Interest in Scotland was given a boost by James Macpherson's alleged translations of ancient Gaelic poetry transmitted to him orally. The verse was supposed to be the work of Ossian, a third-century bard. The collected works appeared in 1765. By reading Macpherson, Thomas Percy was stimulated to collect his unreliable and 'improved' Reliques of Ancient Poetry. Dr. Johnson, who never once credited the myth of Ossian, excited further interest in Scotland when he embarked upon his Hebridean tour in 1773.

Set against the fascination with Scottish culture is the fact that after the 1745 rebellion the Act of Proscription was passed, forbidding any wearing of Highland dress under threat of imprisonment without bail for six months (for a first offence) or transportation for seven years (for a second offence). This did not simply demand a change of fashion but a change of wardrobe necessitating a complete alteration of the weavers' looms which were set up for the weaving of the traditional sets. In some areas the poor were reduced to wearing sack cloth. The implied proscription of the piob mhor, the Highland war-pipe, may have done incalculable damage to ceol mor, the most unique and highly developed form of Celtic music. Those pipers who turned to the fiddle are responsible for today's distinctive West of Scotland fiddle style. There was no interest, either, in the living culture of Gaelic laments such as 'The Lament for William Chisholm', composed by his widow after his death at Culloden.

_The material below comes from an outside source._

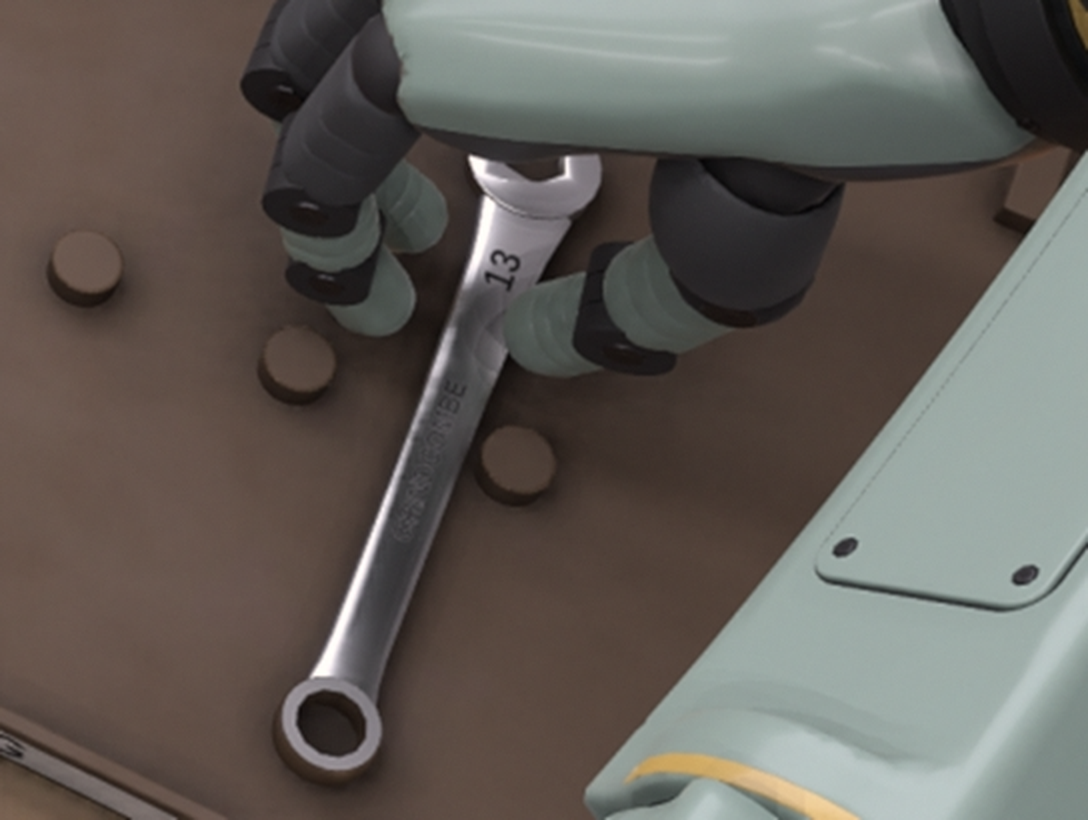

Another song undoubtedly inspired by Culloden was Jean Elliot's 'The Flowers of the Forest'. However, the words (set to an old air first notated in the Skene MS, c. 1615) are ostensibly about the battle of Flodden Field in 1513 when, in two hours of fighting, ten thousand Scots were killed and James IV was hacked to pieces. Maurice Disher claims that 'The Flowers of the Forest' was 'so deeply felt as to solemnize national mourning still' (22) and scorns the later version by Alicia Rutherford (Mrs Cockburn). He seems unaware that the pipe lament played at Scottish funerals to this day is, in fact, based on the 'improved' version of the tune by this middle-class Edinburgh lady.

By the time Pitt was recruiting from the Highlands for the conquest of Canada (1759), a ban on tartan could be lifted and songs could be permitted which celebrated Jacobite victories. Johnnie Cope' by Adam Skirven, which first appeared in a volume of Oswald's Companion, mocks the general who fled at the [23/24] battle of Prestonpans, 1745. Many have no doubt assumed that the use ot this tune for reveille by the present-day Scots Guards is designed to exasperate the English with a reminder of their defeat. Ironically, Sir John Cope was serving in that regiment 1710-12 before it was brought south to London by Queen Anne (to remain out of Scotland for two hundred years).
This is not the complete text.